After eight years in the hands of South Africa's Woolworths Holdings Limited (WHL) which purchased the then-listed company in 2014 for $2.1 billion, iconic department store retailer David Jones is set to return to Australian ownership.
Sydney-based Anchorage Capital Partners, which has previously achieved turnarounds with brands such as Burger King NZ and Golden Circle, has reached a deal with WHL to acquire the retailer for an undisclosed sum.
According to sources close to the deal however, it could be worth around $250 million including an upfront cash consideration of $100 million and $150 million in dividends for WHL.
The South African company also reported that the deal meant it would remove around R17 billion (AUD$1.4 billion) in liabilities relating to the David Jones store portfolio.

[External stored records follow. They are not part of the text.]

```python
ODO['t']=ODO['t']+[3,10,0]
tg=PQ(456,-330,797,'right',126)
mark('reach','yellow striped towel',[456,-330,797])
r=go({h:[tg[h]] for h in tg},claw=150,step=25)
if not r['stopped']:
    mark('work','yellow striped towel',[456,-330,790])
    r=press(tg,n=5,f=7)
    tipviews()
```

As part of the transaction WHL will retain ownership of the flagship property asset in Bourke Street, Melbourne, which will be leased to David Jones on a long-term basis on market-related terms. WHL is expecting at least $250 million from the sale of the property.
Founded in 1838, premium department store owner David Jones has 43 stores and two distribution centres across Australia and New Zealand, as well as a rapidly growing e-commerce business.
Anchorage asserts the retailer has had significant business momentum and is in a strong financial position through its recent transformation initiatives, including major investments in revitalising its flagship Bourke Street, Melbourne and Elizabeth Street, Sydney stores.
In a release, Anchorage said it was proud to be bringing David Jones back into Australian hands in the 185th year of the brand's existence, and looked forward to working with David Jones’ chief executive Scott Fyfe and his leadership team to support David Jones through its next chapter of growth.
A spokesperson for Anchorage said the firm was thrilled to announce this landmark acquisition of a "distinguished Australian retailer".
"David Jones has a storied history, immense brand value and unparalleled assets, including an attractive retail footprint, a loyal customer base, and dedicated employees," the spokesperson said.
"The Anchorage team will work closely with CEO Scott Fyfe and the talented David Jones management team on the next phase of its transformation.
"Under this team’s stewardship, David Jones is now profitable, cash-generative, and self-funding, and we are confident in David Jones’ next chapter as the retailer of the future with a seamless omnichannel experience."
The spokesperson said the transaction aligned with Anchorage’s investment strategy and its track record of executing complex carve-outs.
"We look forward to leveraging our deep industry expertise, hands-on approach with management, and continued investment to drive key initiatives to grow the business and deliver sustainable future performance,” the Anchorage spokesperson said.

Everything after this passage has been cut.